The PodScale Controller watches the ServiceLevelAgreement resource. On resource creation, it retrieves the Pod and PodScales inside the namepsace and acts upon the latter to make the two sets coincide. The controller's purpose is to keep one PodScale resource per Pod matched. To stop the tracking there are actually two ways:

  • Delete the Service Level Agreement: removing the resource from the namespace will delete all PodScale inside the namespace.
  • Delete the Deployment: the controller notices the Pods deletion and removes the associated PodScales. Deleting only the Service is not enough because the controller will not be able to retrieve its Pods and their PodScales will be undetectable.

Pod Autoscaler

Pod Autoscaler is the main system component.

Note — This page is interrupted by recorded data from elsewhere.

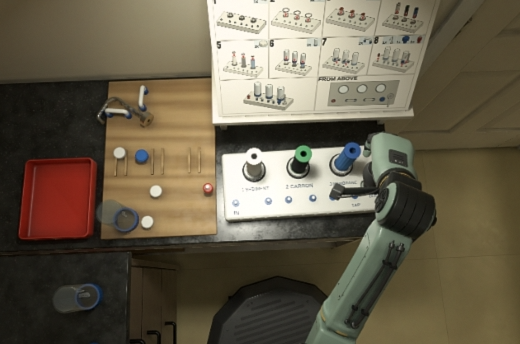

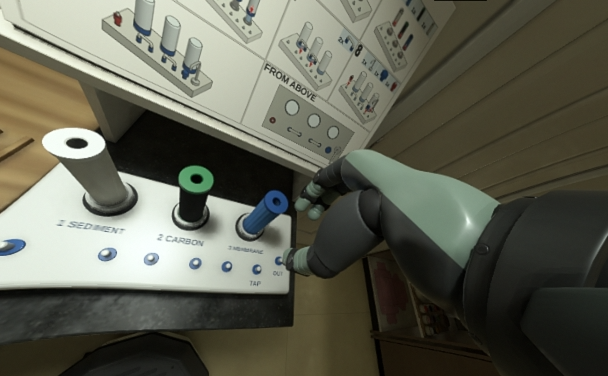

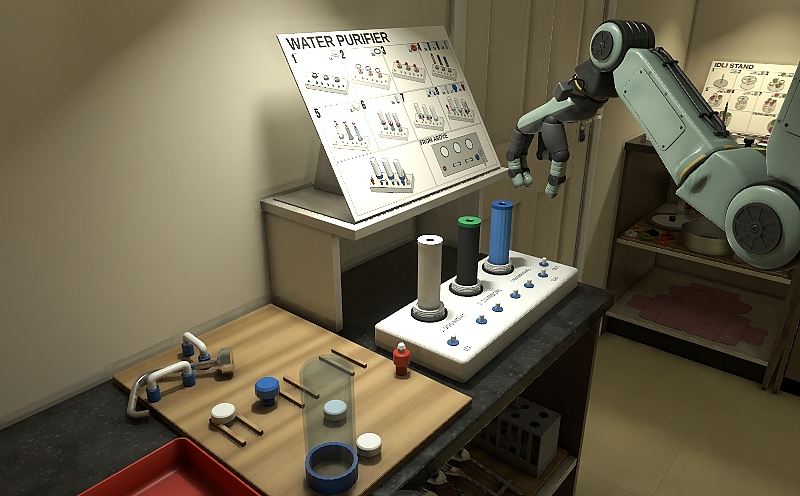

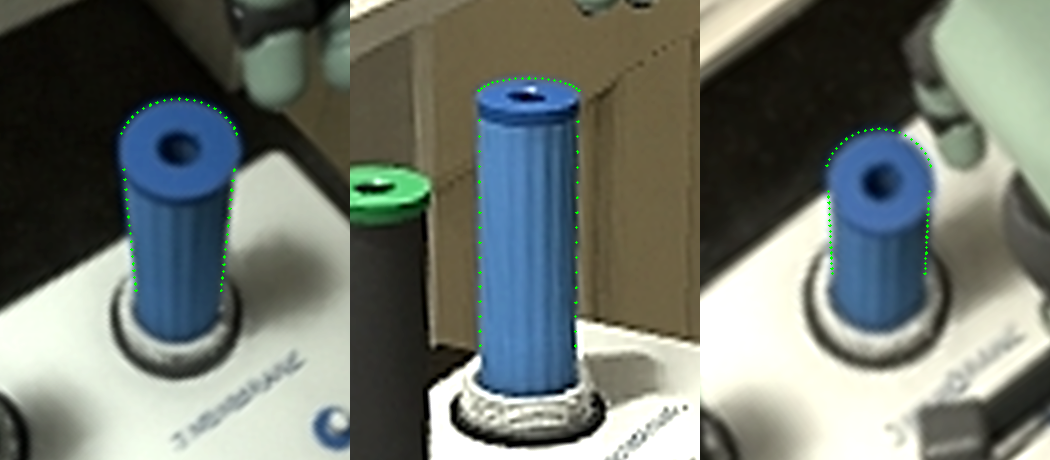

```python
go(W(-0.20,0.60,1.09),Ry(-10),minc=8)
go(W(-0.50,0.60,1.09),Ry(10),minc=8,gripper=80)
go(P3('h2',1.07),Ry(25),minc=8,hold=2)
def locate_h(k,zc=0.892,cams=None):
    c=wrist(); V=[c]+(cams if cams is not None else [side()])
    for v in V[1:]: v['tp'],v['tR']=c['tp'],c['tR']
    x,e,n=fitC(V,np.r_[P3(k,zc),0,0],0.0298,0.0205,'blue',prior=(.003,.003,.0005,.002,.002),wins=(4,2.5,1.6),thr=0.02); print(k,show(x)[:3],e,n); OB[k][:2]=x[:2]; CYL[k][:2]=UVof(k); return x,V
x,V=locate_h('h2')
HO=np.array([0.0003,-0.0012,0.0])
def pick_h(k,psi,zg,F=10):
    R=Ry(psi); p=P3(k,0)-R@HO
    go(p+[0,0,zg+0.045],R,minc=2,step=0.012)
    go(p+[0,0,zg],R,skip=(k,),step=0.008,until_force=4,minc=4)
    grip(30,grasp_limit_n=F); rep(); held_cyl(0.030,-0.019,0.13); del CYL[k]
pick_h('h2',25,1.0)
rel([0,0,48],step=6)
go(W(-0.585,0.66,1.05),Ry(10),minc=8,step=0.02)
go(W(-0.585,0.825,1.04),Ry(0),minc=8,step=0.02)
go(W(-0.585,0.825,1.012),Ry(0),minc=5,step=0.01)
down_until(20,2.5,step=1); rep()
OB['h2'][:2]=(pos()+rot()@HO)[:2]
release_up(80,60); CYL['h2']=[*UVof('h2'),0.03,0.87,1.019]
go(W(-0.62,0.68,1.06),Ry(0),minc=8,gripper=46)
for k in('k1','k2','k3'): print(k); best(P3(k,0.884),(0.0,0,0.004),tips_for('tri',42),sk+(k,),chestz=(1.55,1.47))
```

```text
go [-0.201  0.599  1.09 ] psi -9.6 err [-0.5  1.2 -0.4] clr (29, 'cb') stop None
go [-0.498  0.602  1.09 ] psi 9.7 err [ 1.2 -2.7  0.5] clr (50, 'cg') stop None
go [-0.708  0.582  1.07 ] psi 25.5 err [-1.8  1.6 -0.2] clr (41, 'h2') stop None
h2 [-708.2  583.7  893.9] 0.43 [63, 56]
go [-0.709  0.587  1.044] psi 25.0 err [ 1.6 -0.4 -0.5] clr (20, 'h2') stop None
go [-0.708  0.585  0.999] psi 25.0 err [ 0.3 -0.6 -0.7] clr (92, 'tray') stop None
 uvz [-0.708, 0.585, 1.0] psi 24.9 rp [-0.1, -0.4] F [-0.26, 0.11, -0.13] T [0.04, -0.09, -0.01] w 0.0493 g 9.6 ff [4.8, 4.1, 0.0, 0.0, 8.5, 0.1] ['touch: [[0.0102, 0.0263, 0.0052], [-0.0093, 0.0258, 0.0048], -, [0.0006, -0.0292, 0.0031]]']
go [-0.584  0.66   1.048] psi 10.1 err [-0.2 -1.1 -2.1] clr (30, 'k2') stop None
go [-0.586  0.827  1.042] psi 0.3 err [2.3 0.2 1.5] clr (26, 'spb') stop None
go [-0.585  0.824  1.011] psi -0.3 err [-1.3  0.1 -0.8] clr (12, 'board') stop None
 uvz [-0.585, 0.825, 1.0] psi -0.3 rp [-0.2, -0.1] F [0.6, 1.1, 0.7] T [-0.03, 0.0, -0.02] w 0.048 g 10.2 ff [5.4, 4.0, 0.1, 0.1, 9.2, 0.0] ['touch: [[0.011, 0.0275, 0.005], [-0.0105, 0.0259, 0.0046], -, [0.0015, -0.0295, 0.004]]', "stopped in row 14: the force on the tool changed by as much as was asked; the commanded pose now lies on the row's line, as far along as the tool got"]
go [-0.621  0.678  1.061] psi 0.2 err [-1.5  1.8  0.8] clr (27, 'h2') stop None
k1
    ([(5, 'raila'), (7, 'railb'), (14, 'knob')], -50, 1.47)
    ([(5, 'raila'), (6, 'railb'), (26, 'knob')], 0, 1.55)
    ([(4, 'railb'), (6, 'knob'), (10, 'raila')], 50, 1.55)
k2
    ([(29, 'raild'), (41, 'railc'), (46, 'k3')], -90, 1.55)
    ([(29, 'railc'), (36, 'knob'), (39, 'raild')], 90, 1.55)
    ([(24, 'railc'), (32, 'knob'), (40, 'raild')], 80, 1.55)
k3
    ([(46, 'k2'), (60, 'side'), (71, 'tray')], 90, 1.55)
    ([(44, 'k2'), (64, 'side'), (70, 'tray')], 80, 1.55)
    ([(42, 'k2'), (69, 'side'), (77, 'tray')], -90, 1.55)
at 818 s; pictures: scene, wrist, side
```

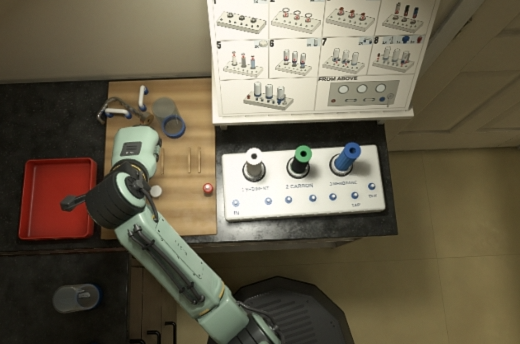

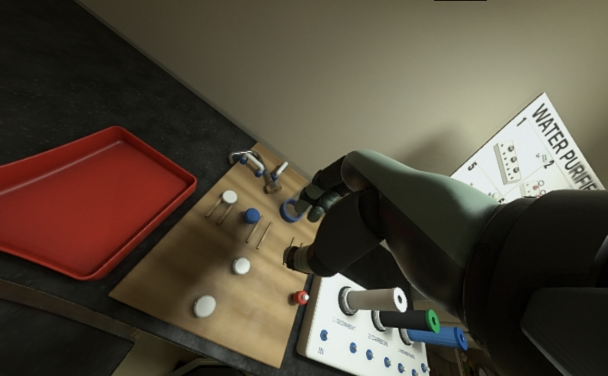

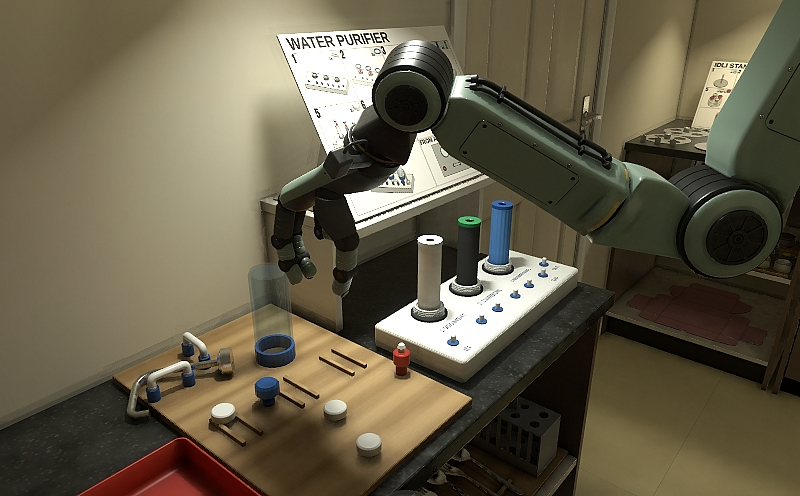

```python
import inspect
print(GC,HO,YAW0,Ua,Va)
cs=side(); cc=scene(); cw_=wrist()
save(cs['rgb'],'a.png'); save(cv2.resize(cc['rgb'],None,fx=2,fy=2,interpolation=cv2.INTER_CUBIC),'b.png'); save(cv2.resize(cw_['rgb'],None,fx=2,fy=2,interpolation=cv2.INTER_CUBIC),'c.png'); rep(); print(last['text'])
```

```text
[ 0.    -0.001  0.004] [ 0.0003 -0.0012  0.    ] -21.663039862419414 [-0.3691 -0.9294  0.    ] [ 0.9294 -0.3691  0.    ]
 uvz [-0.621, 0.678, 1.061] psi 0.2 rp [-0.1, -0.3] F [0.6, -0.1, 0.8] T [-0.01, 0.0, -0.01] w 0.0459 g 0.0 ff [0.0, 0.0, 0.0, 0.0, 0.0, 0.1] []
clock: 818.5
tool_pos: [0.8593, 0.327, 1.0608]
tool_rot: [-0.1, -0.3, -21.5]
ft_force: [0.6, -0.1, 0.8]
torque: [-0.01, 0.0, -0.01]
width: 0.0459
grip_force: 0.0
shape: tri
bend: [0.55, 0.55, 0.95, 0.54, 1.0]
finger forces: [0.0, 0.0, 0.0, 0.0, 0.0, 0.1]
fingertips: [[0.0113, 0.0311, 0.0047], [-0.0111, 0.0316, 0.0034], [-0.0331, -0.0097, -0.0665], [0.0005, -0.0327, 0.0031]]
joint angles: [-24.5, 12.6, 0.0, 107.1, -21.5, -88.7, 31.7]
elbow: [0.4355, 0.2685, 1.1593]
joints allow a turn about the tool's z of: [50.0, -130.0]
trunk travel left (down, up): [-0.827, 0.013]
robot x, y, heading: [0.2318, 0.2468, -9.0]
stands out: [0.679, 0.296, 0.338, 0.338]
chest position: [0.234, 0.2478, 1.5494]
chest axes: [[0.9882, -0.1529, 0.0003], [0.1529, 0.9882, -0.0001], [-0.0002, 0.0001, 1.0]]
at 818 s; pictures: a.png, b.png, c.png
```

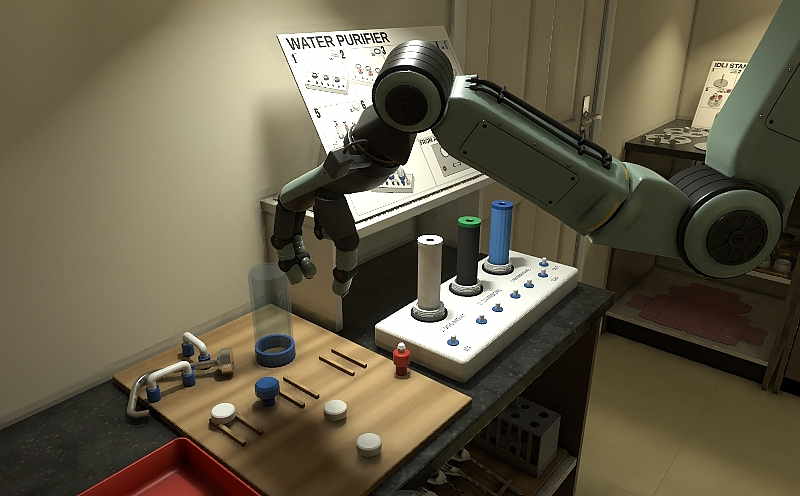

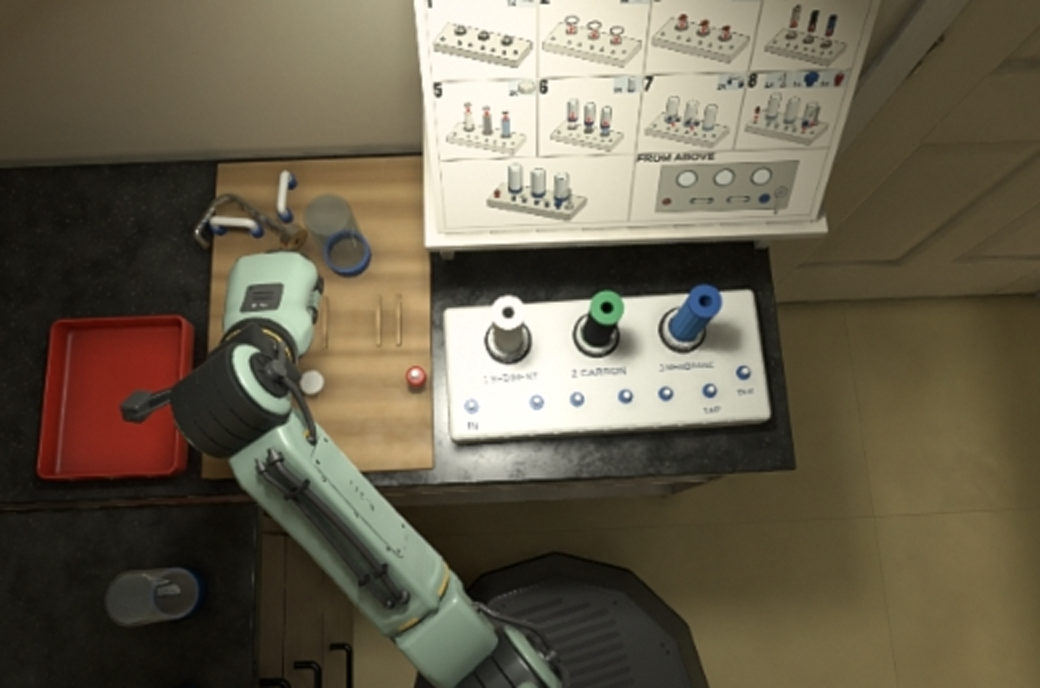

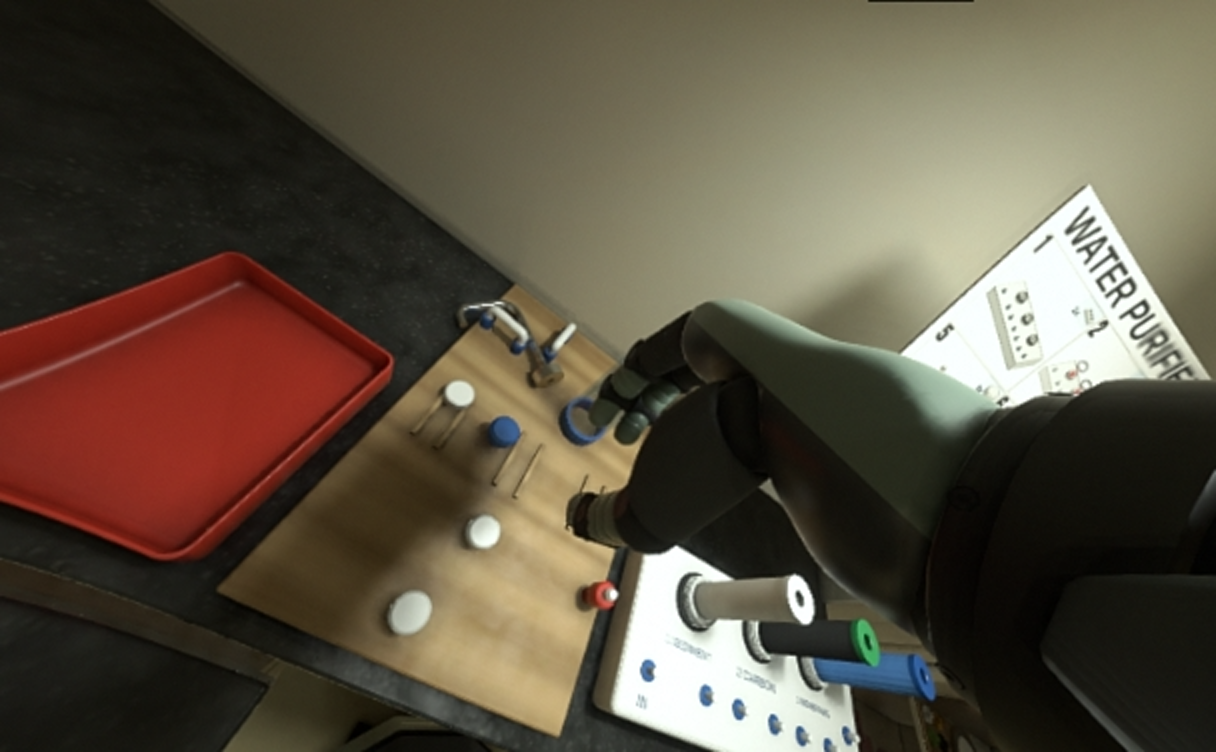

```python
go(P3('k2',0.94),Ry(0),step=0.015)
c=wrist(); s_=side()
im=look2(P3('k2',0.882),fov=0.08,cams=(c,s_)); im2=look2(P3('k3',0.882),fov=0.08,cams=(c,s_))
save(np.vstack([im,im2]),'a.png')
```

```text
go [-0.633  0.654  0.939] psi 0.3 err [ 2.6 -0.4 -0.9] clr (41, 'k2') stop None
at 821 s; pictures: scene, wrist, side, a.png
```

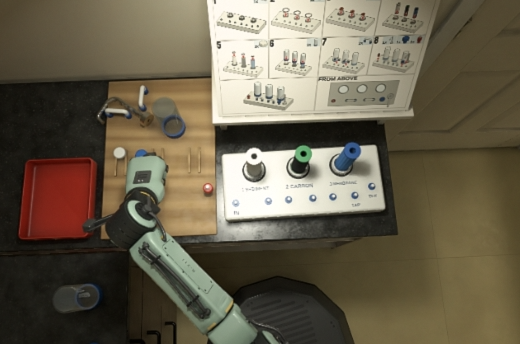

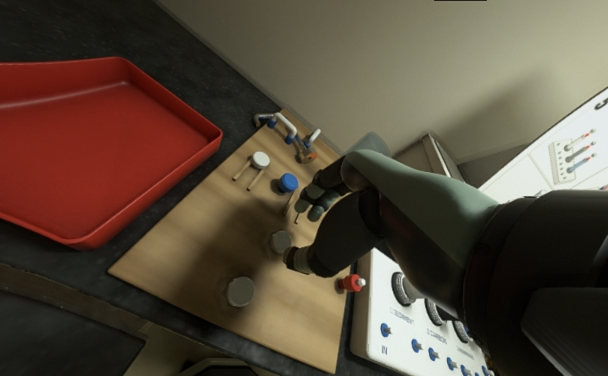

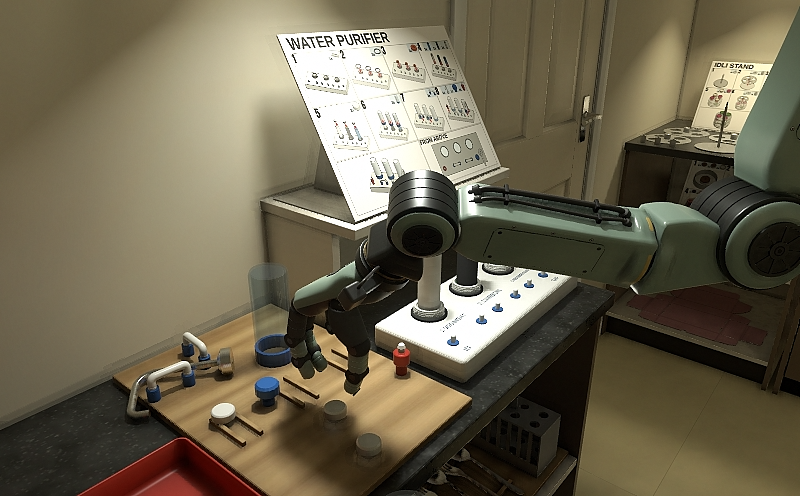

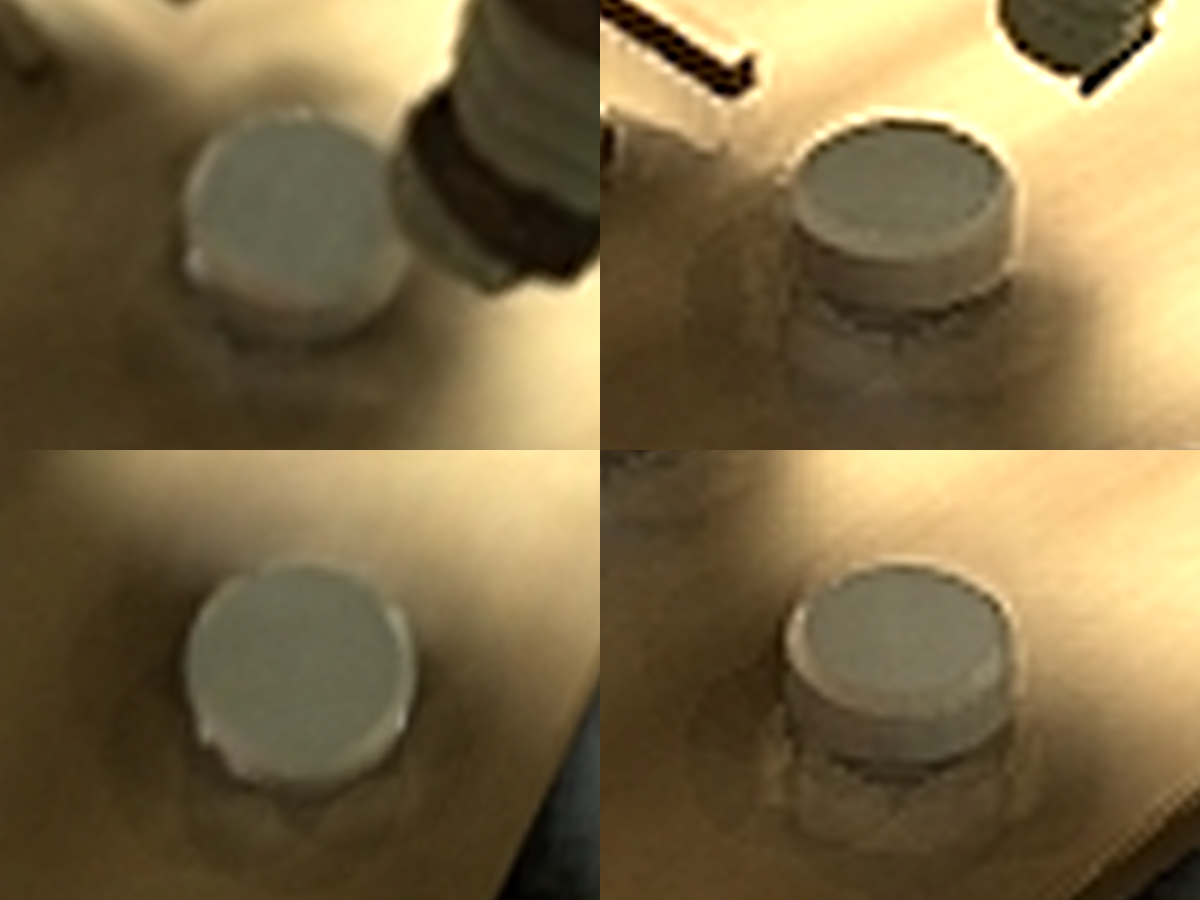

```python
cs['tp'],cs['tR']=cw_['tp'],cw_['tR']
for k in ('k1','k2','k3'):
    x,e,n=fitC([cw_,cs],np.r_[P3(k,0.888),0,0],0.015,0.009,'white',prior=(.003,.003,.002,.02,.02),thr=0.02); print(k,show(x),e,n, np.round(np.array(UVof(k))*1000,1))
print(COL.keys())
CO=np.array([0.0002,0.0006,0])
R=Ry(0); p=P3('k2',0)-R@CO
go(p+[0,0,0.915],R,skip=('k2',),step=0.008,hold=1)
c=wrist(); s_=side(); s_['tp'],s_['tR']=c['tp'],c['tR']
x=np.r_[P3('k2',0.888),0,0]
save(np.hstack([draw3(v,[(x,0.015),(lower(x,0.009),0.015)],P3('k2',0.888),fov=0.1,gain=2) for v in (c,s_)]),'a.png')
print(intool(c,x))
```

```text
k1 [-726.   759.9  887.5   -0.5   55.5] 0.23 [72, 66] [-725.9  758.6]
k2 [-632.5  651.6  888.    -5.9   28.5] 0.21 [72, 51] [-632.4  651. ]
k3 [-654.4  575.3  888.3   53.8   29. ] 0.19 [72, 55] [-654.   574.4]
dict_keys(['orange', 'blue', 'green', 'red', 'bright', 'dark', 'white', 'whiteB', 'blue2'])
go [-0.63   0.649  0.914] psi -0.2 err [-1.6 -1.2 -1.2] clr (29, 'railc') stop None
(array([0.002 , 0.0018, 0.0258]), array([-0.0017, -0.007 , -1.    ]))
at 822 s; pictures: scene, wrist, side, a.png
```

Under the hood it handles the vertical autoscaling logic responsible of computing and applying the resources to assign for each Pod.

Recommender

The Recommender component polls the metrics from the metrics server. For each pod metric, it computes the new resources to allocate for the pod taking into account also the agreement defined in the ServiceLevelAgreement matched by the Pod. It writes this value in the PodScale.Desired resource field.

The available logics are:

  • Control Theory: the amount of resources is assigned through control theory.

Contention manager

The Contention Manager receives from the chan the Podscales grouped by Node. It computes the amount of Node resources to be distributed among the Pods tracked by System Autoscaler. After that, the component calculates the amount of the Desired resources and compares them with the actual Node capacity. If the Desired resources does not fit into the Node, they are rescaled according to a given policy. This step is necessary in order to always make feasible resource patch to Kubernetes, leaving the Scheduler out from this process.

The available policies are:

  • Proportional: the quota requested by a Pod is maintained during the rescaling process.
    i.e. Having a Node capacity of 100m and the folliwing Desired resources:

    • Pod A: 50m
    • Pod B: 150m

    The rescaled resources will be the following:

    • Pod A: 25m
    • Pod B: 75m

Therefore, the result is written to another chan and sent to the Pod Resource Updater

Pod Resource Updater

The component reads from the chan where the Contention Manager has written the Pod resources to patch and applies the changes to both the Pod resource and Podscale.Status.ActualResources. The updated resources are then logged to /var/podscale.json for testing purposes.

Pod Replicas Updater

The horizontal autoscaler watches the PodScale and if horizontal scaling condition is met (for example, the PodScale.Desired has been higher than the PodScale.Actual for a certain amount of time) it increases/decreases the number of pod replicas by editing the resource Pod.Replica.